A três dias de mais um feriado prolongado, o alerta dos médicos é único, e para todos: fiquem em casa! Nem mesmo quem tomou as duas doses da vacina contra a Covid-19 deve viajar durante o Corpus Christi, pois os impactos negativos do passeio poderão ser percebidos daqui a duas semanas, com nova sobrecarga nos hospitais.

Em recessos recentes, festas e aglomerações em destinos turísticos aumentaram as contaminações e até mortes provocadas pelo vírus, conforme as próprias autoridades. Agora, o risco é ainda maior devido à circulação de variantes mais agressivas. 

“As aglomerações têm mostrado que elevam as taxas de contágio, internação e óbitos. Desde o Natal a gente tem experimentado isso”, lembra o infectologista Estevão Urbano, do Comitê de enfrentamento à Covid-19 em Belo Horizonte.

O especialista reforça que a blindagem contra o vírus não dá aval para descuidos. “Os vacinados com duas doses devem ter os mesmos cuidados. O feriado é extremamente preocupante, além de todos os problemas inerentes a ele”. 

A nova cepa indiana do coronavírus, detectada em Minas semana passada, é uma das quatro consideradas de maior atenção no mundo. Além da variante do país asiático, outras 19 estão em circulação no Estado, o que faz com que os alertas sejam redobrados. 
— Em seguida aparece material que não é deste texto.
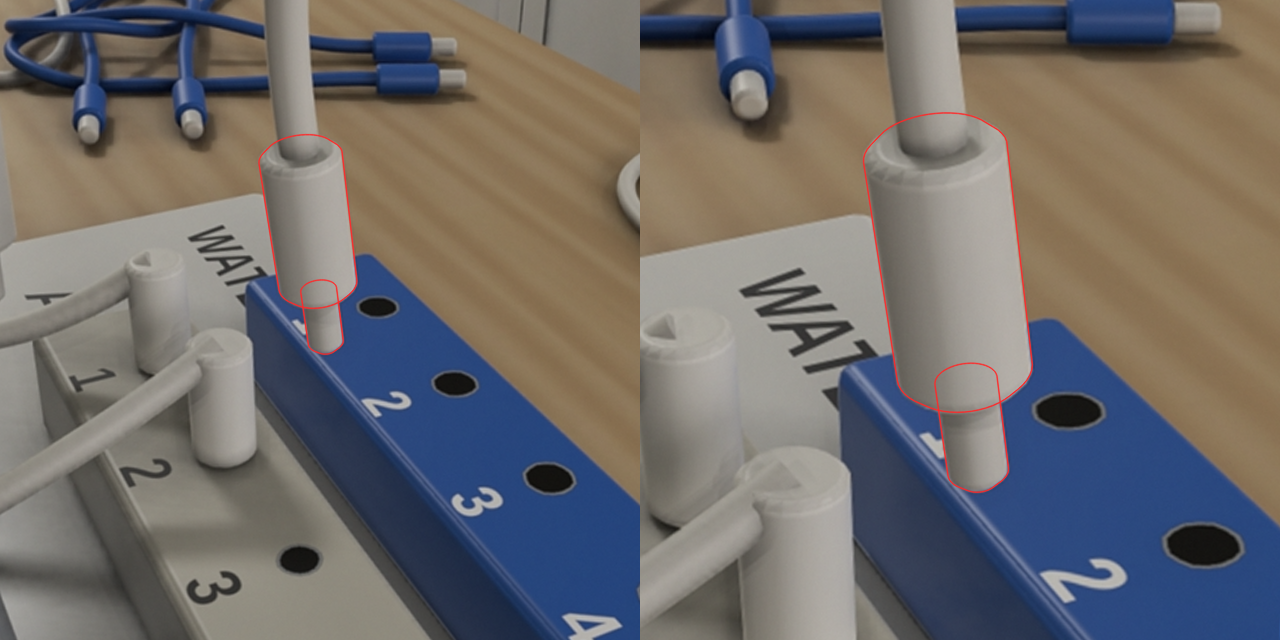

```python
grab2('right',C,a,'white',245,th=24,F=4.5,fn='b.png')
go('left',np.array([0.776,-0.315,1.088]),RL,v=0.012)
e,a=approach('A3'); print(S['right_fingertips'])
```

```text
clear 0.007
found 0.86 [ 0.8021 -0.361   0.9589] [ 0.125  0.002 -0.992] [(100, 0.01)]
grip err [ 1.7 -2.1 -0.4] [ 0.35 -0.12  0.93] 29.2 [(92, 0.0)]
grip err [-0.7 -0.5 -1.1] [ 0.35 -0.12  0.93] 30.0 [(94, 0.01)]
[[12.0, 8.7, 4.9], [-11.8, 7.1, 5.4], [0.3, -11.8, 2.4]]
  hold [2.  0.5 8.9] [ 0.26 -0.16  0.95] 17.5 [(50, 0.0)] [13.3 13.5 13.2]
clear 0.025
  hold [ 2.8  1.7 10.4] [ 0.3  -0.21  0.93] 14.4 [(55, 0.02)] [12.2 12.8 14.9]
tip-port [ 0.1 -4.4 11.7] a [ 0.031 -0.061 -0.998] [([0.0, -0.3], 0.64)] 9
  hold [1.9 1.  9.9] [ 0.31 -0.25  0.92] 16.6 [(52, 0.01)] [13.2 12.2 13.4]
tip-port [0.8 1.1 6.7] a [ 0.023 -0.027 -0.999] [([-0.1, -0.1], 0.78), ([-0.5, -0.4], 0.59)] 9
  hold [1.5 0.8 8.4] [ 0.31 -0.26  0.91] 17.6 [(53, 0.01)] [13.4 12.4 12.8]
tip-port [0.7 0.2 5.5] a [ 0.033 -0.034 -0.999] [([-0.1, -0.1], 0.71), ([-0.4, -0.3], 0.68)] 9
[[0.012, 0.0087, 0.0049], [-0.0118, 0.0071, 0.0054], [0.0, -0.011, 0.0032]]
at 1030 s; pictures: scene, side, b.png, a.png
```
“É um fator preponderante. Esses feriados costumam ser catalizadores da disseminação nacional de novas cepas. E essa, inclusive, com o potencial de ser mais agressiva, mais infectante, podendo gerar novo caos”, avalia o infectologista.

Colapso na saúde
O risco de mais um colapso no sistema de saúde é endossado pelo também membro do comitê de enfrentamento à doença na capital, o infectologista Unaí Tupinambás. Segundo ele, o possível impacto será percebido ainda em junho.

“Em todo feriado a gente observou que de 15 a 21 depois houve um aumento do número de casos e, consequentemente, a ocupação de leitos crescia. Isso desde o ano passado. Então a gente tem que entender que é um risco, mesmo com avanço da vacinação”, disse o médico, que lembrou da situação atual das unidades de saúde:

“Os leitos não desocuparam como a gente queria que desocupassem. Então, se mais casos surgirem, não teremos como colocar mais pacientes em leitos. Vai ser outro colapso”, afirmou. 

Como forma de evitar o pior, os especialistas pedem que as pessoas mantenham o isolamento social, com uso das medidas de proteção, como as máscaras. E para quem fica, nada de promover festas na casa de conhecidos.